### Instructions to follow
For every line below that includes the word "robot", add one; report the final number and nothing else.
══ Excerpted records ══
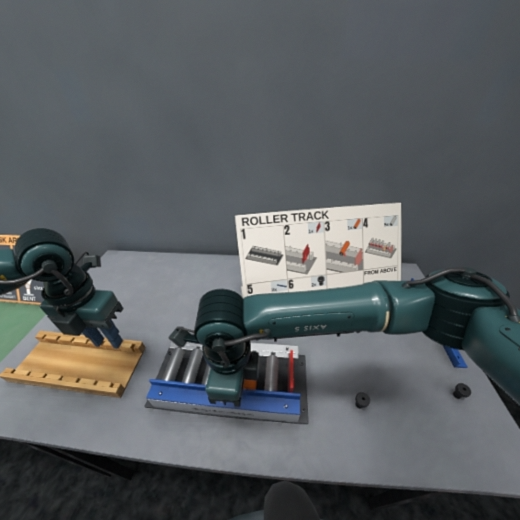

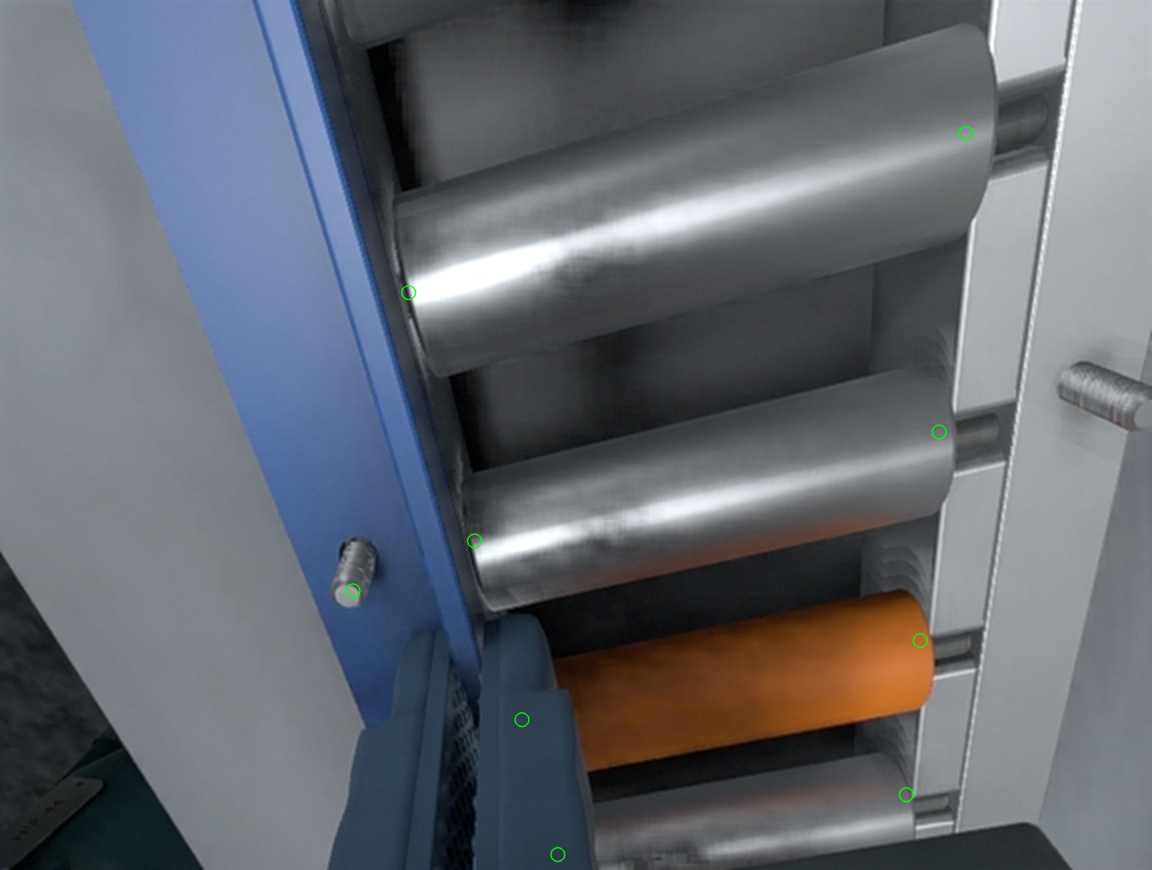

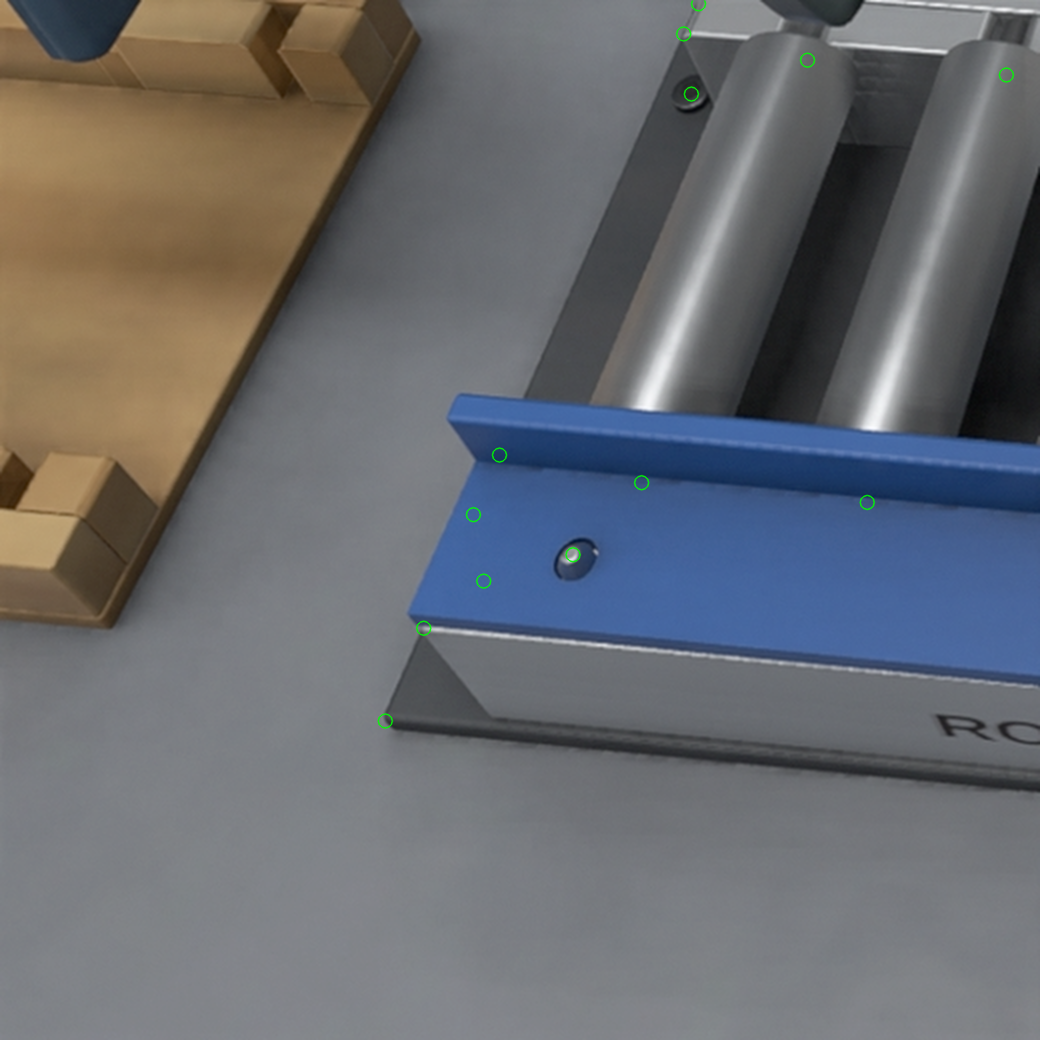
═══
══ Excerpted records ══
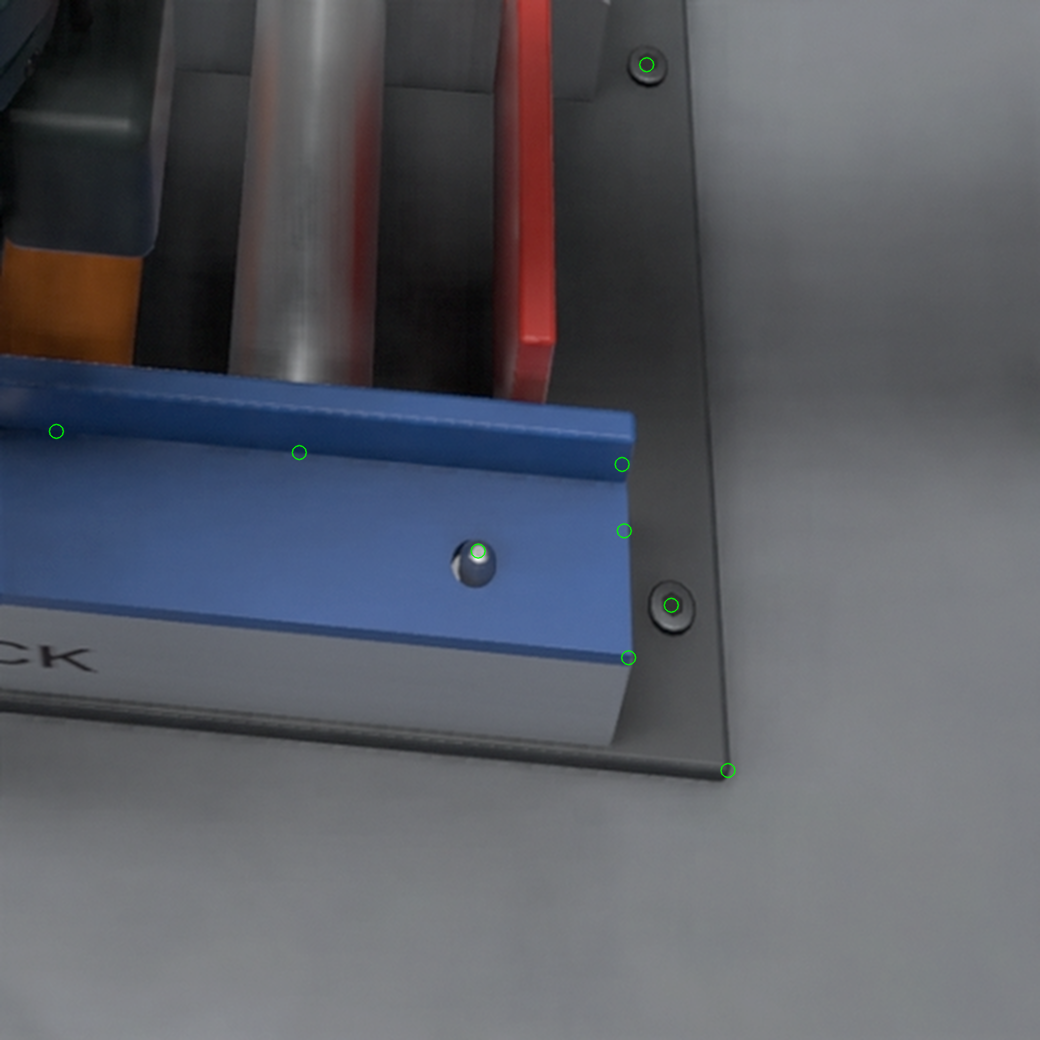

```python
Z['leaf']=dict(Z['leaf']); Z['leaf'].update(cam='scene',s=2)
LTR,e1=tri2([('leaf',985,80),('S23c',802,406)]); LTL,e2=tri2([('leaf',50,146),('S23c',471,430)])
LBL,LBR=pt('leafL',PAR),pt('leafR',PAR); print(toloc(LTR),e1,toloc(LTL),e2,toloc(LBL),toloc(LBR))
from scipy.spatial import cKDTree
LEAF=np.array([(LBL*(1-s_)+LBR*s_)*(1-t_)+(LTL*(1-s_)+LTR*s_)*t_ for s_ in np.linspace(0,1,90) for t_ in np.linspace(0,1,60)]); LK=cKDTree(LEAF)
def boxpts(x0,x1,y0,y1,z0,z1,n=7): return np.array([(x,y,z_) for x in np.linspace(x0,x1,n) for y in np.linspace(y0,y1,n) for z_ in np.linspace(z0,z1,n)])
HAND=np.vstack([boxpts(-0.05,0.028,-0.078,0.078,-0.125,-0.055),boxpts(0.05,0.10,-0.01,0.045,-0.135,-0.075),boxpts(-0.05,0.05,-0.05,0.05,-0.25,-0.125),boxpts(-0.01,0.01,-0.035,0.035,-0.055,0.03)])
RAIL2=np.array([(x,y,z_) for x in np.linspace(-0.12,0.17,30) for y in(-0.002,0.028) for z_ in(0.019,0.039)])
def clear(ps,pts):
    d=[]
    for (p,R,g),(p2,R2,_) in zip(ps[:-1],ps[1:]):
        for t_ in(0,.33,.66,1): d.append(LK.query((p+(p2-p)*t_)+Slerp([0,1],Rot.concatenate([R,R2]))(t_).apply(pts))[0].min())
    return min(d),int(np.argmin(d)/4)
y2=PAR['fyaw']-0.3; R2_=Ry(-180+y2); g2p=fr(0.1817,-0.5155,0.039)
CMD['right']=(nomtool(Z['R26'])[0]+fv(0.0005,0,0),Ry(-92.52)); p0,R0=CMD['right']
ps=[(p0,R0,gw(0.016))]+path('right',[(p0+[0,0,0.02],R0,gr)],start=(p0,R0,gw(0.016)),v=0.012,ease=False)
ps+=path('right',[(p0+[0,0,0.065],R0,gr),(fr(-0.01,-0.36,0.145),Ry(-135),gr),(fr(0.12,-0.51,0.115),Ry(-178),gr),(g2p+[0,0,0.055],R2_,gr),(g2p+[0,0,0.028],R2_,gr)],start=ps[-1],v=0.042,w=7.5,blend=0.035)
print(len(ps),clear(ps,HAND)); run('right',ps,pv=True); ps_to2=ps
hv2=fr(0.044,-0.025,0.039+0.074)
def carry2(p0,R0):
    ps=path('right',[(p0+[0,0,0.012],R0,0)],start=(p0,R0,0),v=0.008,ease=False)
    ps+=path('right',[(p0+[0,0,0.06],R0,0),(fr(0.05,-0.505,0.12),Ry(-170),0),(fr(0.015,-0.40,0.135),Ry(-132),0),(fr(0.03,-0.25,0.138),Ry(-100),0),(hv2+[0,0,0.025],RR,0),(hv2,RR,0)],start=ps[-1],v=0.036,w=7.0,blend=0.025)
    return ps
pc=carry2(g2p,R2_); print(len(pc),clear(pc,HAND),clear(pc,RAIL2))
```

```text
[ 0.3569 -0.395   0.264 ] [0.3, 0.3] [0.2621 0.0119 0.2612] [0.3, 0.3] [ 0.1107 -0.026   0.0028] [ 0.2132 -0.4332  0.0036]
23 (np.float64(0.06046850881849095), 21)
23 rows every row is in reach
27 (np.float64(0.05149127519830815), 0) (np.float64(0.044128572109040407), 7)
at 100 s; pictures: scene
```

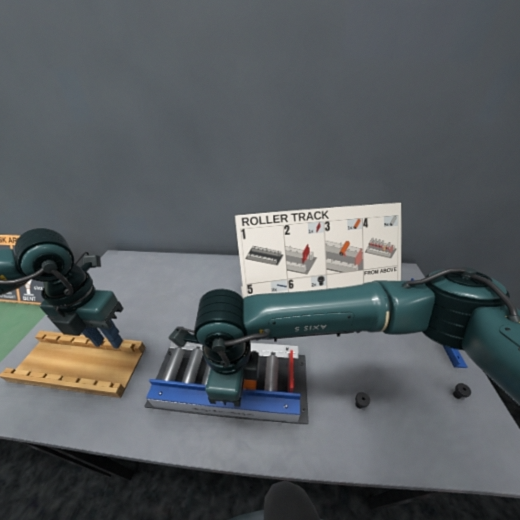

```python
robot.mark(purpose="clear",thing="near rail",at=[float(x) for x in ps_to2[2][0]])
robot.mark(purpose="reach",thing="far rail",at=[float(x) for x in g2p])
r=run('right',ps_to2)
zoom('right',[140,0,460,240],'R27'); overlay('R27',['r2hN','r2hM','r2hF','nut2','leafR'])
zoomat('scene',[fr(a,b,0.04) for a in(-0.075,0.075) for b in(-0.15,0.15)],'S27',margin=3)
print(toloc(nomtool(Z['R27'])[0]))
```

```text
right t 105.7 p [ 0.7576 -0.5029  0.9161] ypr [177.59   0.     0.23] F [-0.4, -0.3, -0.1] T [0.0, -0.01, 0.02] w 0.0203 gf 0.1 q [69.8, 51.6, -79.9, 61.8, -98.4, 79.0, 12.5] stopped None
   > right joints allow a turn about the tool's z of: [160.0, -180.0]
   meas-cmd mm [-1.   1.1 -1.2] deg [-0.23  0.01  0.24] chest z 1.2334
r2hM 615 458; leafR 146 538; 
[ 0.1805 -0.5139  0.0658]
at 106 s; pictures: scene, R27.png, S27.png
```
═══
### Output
2